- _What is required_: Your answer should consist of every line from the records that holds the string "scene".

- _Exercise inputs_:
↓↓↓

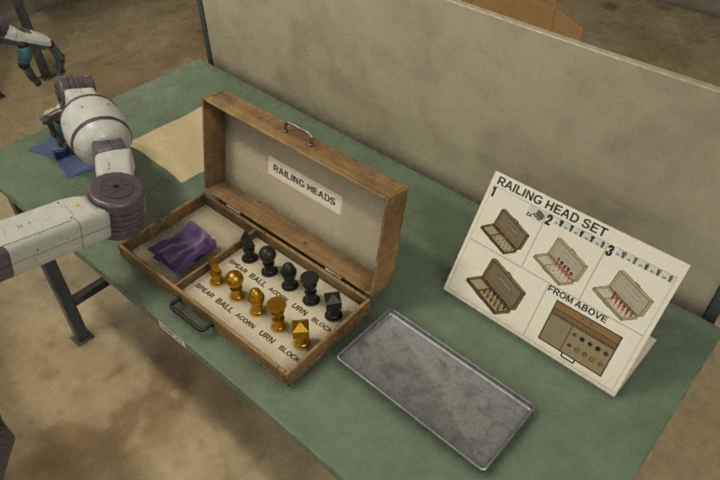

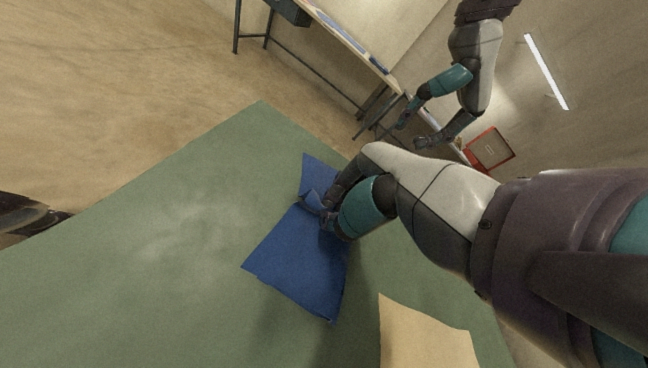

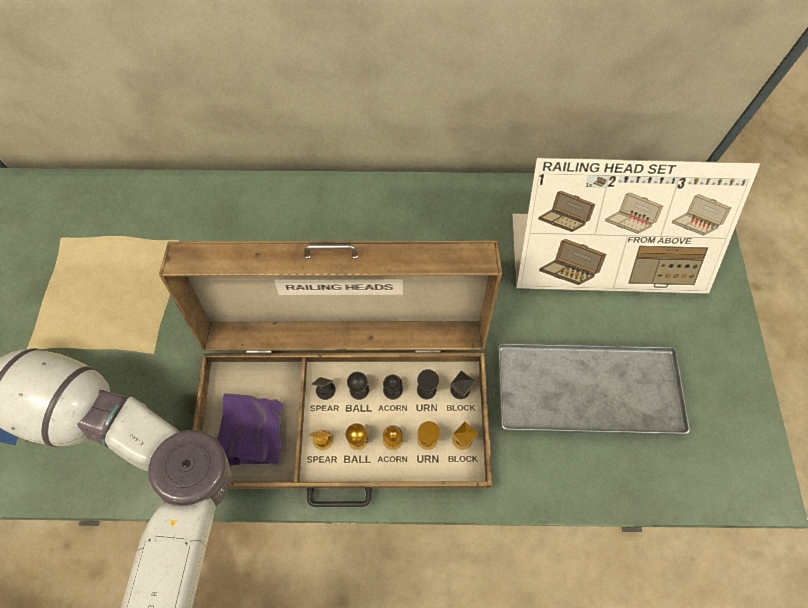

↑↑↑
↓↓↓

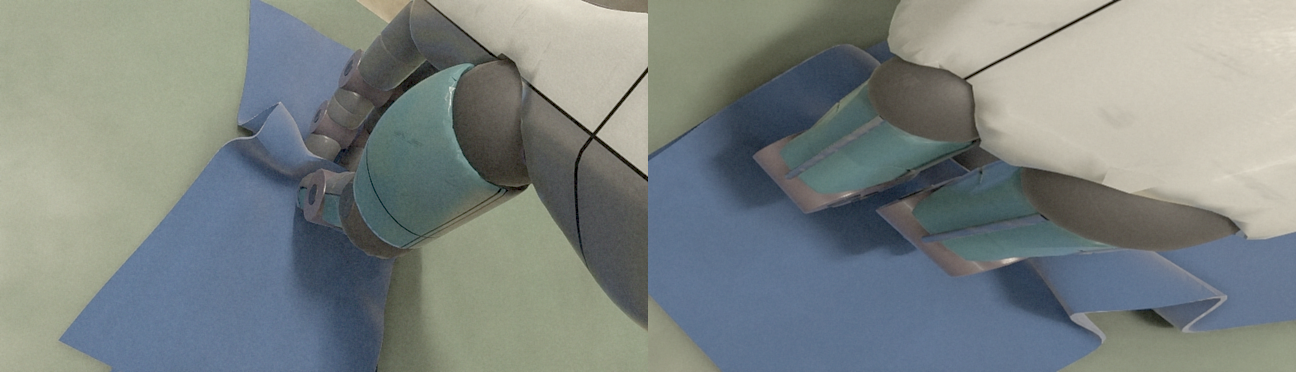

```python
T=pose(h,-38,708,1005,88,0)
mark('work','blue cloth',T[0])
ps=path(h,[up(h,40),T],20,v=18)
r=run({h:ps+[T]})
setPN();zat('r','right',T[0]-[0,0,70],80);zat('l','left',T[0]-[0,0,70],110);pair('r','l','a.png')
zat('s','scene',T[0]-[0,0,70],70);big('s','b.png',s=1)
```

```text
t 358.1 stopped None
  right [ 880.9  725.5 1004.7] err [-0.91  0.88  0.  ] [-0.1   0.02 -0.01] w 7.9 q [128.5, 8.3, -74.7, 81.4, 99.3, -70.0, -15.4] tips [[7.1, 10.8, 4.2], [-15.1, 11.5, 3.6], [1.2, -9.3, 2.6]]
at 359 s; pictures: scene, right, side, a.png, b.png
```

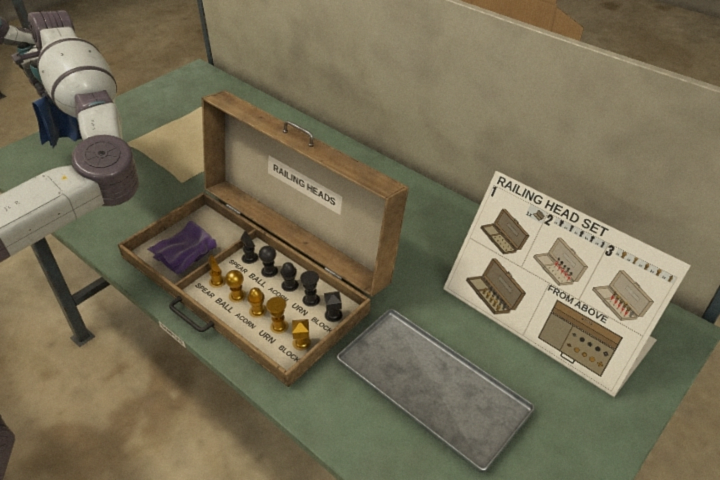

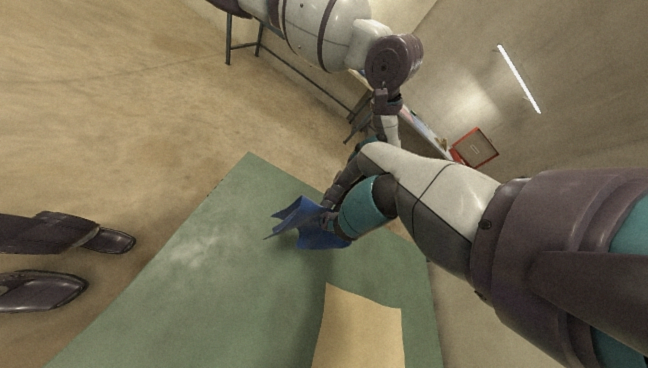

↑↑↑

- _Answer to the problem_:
zat('s','scene',T[0]-[0,0,70],70);big('s','b.png',s=1)
at 359 s; pictures: scene, right, side, a.png, b.png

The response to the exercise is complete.